It is possible that recent critical treatments of the law and its proponents are simply another example of scholarly bias against liberal versus radical activists. As historian Nancy MacLean points out, there is a long history of scholars “writing off older activists as liberal elites interested only in formal equality and unconcerned with the needs of working-class people,” a depiction, she adds, that is “grossly misleading.”Footnote 66 I would argue that something else (or in addition) is at work in recent critiques of ECOA supporters. The relevant comparison is not to scholarship about younger and presumably more radical activists, but to scholarship on similar laws passed in the same era that also tackled credit discrimination, such as the Fair Housing Act (FHA), the Home Mortgage Disclosure Act (HMDA), and the Community Reinvestment Act (CRA). The scholarly difference in tone that I am discussing is clear when comparing apples to apples (scholarly treatments of credit laws that do not include discrimination against women versus scholarly treatments of credit laws that center discrimination against women), rather than apples and oranges (scholarship on a credit law banning discrimination versus scholarship on other, ostensibly more radical forms of activism that do not center legislative change).

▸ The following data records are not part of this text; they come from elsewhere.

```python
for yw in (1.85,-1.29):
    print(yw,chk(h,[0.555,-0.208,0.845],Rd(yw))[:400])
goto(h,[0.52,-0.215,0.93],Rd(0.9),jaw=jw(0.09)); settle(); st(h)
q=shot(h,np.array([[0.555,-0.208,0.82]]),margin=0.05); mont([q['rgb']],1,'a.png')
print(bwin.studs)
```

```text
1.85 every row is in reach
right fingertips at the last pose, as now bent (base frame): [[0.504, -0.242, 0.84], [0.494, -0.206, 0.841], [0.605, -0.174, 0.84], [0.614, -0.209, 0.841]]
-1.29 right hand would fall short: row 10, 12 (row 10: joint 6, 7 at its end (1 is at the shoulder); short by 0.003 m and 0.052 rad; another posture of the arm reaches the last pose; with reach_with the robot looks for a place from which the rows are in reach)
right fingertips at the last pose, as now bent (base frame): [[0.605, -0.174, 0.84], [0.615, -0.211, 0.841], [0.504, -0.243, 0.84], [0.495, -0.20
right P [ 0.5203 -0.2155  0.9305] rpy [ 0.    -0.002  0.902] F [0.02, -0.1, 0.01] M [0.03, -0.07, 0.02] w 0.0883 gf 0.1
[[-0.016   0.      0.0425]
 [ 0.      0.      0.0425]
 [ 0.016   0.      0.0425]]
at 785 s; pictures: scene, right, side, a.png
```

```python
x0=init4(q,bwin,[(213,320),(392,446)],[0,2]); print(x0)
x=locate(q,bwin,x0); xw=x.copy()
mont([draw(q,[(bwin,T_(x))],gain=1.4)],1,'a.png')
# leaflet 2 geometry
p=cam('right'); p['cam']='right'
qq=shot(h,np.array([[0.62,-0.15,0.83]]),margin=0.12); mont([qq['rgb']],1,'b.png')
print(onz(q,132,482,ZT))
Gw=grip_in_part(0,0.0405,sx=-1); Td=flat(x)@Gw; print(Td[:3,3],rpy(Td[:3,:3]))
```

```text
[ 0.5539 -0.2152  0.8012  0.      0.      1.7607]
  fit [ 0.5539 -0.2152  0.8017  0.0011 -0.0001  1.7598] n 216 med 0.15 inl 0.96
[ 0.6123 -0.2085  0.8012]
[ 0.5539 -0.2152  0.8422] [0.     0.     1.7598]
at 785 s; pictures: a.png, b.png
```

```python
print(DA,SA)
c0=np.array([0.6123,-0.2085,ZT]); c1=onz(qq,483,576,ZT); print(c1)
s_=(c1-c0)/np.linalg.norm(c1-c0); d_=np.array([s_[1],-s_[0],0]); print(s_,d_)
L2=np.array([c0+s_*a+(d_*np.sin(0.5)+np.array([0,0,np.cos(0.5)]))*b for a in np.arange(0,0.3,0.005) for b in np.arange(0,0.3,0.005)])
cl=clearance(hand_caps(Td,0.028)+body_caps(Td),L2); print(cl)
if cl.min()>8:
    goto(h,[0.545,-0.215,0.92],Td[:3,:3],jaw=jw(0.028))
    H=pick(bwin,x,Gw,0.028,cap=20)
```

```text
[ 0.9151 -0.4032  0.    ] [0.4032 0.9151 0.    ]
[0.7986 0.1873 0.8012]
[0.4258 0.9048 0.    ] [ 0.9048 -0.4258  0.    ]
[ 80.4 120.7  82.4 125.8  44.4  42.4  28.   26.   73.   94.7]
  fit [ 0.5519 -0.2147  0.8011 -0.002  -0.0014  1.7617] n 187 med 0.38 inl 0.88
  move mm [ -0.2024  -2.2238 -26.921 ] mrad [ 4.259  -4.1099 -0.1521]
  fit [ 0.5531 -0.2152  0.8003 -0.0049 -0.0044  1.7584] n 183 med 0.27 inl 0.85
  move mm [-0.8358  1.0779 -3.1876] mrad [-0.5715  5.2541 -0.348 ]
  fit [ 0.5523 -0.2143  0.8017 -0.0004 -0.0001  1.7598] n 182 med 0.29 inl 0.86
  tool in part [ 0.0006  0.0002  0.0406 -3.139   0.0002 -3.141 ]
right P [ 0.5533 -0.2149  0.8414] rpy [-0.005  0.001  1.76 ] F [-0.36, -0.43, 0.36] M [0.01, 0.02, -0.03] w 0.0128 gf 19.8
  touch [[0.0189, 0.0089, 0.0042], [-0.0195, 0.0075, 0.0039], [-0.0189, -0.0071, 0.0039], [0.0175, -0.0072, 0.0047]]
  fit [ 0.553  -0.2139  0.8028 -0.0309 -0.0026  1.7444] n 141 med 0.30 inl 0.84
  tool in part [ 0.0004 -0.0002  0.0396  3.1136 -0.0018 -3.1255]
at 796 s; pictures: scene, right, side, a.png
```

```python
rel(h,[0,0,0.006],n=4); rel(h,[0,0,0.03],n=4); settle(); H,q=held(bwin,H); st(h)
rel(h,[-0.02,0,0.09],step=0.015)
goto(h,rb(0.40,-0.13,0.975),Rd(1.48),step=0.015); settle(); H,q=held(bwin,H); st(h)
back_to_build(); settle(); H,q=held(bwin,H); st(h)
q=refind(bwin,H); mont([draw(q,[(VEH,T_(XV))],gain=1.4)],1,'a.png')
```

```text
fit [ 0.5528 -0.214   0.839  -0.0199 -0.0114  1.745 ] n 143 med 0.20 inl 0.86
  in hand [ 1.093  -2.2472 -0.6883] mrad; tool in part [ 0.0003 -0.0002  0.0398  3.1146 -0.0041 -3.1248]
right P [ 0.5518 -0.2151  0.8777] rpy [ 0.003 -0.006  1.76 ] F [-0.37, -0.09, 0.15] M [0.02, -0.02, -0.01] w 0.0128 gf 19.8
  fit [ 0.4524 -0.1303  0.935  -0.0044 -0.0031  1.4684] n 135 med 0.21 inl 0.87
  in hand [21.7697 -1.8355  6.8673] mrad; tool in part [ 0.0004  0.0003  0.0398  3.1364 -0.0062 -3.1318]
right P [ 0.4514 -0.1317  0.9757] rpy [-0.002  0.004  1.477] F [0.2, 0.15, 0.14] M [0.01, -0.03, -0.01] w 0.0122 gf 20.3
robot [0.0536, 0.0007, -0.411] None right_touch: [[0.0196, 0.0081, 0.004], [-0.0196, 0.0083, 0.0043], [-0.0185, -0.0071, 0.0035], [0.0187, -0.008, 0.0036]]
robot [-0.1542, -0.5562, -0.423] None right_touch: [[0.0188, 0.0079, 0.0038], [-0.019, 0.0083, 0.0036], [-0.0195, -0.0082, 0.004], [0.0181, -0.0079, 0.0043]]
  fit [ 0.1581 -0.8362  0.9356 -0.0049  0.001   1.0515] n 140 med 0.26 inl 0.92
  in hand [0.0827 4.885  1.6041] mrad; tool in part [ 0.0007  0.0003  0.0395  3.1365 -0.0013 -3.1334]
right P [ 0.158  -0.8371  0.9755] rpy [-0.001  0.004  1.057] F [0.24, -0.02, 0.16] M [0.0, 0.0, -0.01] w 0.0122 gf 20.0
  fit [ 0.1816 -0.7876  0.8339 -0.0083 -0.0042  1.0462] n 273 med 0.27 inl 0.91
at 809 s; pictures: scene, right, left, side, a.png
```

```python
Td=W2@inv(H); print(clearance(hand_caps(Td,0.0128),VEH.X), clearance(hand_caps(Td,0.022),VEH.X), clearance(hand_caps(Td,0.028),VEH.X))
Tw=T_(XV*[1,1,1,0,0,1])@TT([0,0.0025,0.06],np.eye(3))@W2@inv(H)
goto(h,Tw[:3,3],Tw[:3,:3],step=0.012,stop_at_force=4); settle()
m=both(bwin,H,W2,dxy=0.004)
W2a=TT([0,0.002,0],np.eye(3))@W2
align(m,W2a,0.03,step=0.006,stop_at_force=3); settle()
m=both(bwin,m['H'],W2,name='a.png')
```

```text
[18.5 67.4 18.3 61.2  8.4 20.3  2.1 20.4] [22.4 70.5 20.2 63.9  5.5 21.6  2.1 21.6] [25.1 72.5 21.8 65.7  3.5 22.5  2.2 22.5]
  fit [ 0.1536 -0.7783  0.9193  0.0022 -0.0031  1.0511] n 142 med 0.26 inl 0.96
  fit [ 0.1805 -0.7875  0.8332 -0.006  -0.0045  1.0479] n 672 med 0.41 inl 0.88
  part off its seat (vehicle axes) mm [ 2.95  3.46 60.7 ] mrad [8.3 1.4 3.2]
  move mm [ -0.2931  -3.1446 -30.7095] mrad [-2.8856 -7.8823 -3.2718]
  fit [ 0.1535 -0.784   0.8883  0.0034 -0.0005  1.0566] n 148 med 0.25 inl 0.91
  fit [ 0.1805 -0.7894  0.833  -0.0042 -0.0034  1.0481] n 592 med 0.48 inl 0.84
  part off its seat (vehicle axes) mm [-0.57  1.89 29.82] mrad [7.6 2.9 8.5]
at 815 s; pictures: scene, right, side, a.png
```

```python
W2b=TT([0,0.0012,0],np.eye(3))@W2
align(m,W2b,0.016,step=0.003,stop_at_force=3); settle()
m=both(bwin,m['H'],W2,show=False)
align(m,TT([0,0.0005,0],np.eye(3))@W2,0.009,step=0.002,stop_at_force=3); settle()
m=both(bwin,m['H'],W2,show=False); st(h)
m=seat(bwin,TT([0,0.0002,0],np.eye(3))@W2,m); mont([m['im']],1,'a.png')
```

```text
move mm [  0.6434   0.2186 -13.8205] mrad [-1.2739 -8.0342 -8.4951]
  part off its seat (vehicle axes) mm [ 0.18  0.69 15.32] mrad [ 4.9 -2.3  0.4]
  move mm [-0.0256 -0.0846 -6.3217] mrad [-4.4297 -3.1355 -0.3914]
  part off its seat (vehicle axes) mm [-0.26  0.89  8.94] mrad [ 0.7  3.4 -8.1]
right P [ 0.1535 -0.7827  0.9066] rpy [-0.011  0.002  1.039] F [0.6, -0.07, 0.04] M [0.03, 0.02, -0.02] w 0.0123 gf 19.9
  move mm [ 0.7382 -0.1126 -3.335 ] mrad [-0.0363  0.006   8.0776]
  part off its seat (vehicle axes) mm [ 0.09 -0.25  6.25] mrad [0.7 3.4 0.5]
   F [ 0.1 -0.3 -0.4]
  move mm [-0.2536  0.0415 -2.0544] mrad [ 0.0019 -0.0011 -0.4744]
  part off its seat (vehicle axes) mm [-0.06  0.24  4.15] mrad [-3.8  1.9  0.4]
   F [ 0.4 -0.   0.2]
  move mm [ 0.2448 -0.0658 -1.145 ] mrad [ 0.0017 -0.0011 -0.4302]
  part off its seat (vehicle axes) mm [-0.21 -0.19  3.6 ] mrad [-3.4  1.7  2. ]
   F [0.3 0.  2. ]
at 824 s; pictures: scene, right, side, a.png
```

In the ten years I worked on my book Cash on the Block, a history of racism and reinvestment strategies from the 1960s through 2010, I read numerous studies of the FHA, the HMDA, and the CRA. I did not come across even one that attacked those supporting these laws as selfish, racist, or affluent.Footnote 67 The same is true of scholarship on the ECOA published before the 2010s. Lizabeth Cohen’s treatment of the ECOA in her 2003 monograph A Consumer’s Republic: The Politics of Mass Consumption in Postwar America was typical of pre-2010s approaches. Cohen noted that the ECOA, like the Home Mortgage Disclosure Act and the Community Reinvestment Act, enabled “effective challenges to discriminatory real estate sales and mortgage-lending practices,” even if “unequal treatment” persisted after their passage. She did not impugn the motives of feminists who supported it, or treat the law as a failure.Footnote 68
The tone of scholarship on the ECOA published since 2011 is markedly different. Some recent scholars attack ECOA promoters as classist and racist. They present the law as yet another example of white feminists’ selfishness. Historian Louis Hyman set the tone in 2011, when he caricatured those who fought for the ECOA as “affluent white women.” Their self-interested struggles “ultimately and unintentionally aided poor, black consumers as well,” Hyman claims.Footnote 69 In 2018, political scientist Chloe N. Thurston asserted that “members of the feminist credit movement” embraced a “narrow” approach by limiting anti-discrimination provisions to sex and marital status. She claimed that [implicitly white, affluent] “feminist credit advocates were particularly uneasy where race met class.” Their response to race and class discrimination, she writes, ranged “from silence to defensiveness.”Footnote 70 In 2021, historian Suzanne Kahn insisted that “policymakers and feminists repeatedly chose to explicitly protect married and formerly married upper- and middle-class women’s access to credit while doing little to help low-income women.”Footnote 71 Writing in 2017, historical sociologist Greta Krippner was the kindest toward the ECOA. Yet she too cast it as overly “individualistic.” She called it a failure because it did not transform the ways that credit is granted in the United States—an impossibly high standard.Footnote 72
Scholars writing in the 2010s and 2020s have used a variety of tactics to cast ECOA proponents as caring only about “affluent white women.”Footnote 73 One is to interpret common political or legislative strategies as indicators of white feminists’ affluence. Suzanne Kahn’s otherwise excellent 2021 book Divorce, American Style: Fighting for Women’s Economic Citizenship in the Neoliberal Era makes this move. She notes that the National Organization for Women encouraged women to shut down their accounts at banks that would not give them credit. Kahn takes this strategy to mean that “NOW expected its members to have savings accounts large enough to affect their banks if they withdrew their money …”Footnote 74 In other words, the bank boycott tactic indicated NOW’s belief that its members were so wealthy that banks depended upon their deposits.Footnote 75 Kahn’s interpretation of NOW’s bank boycott supports the “affluent” white feminist trope invoked in Hyman’s work. Yet the withdrawal of funds from discriminating banks was, by then, a time-worn strategy. For example, in 1955, Rep. Adam Clayton Powell Jr. organized a boycott of white-owned banks in Harlem that would not lend within that community.Footnote 76 In 1966, ministers affiliated with Jesse Jackson’s Operation Breadbasket encouraged their congregations to withdraw their money from banks that refused loans to Black borrowers.Footnote 77 I know of no historian who has interpreted these actions as indicating the extraordinary affluence of Black communities.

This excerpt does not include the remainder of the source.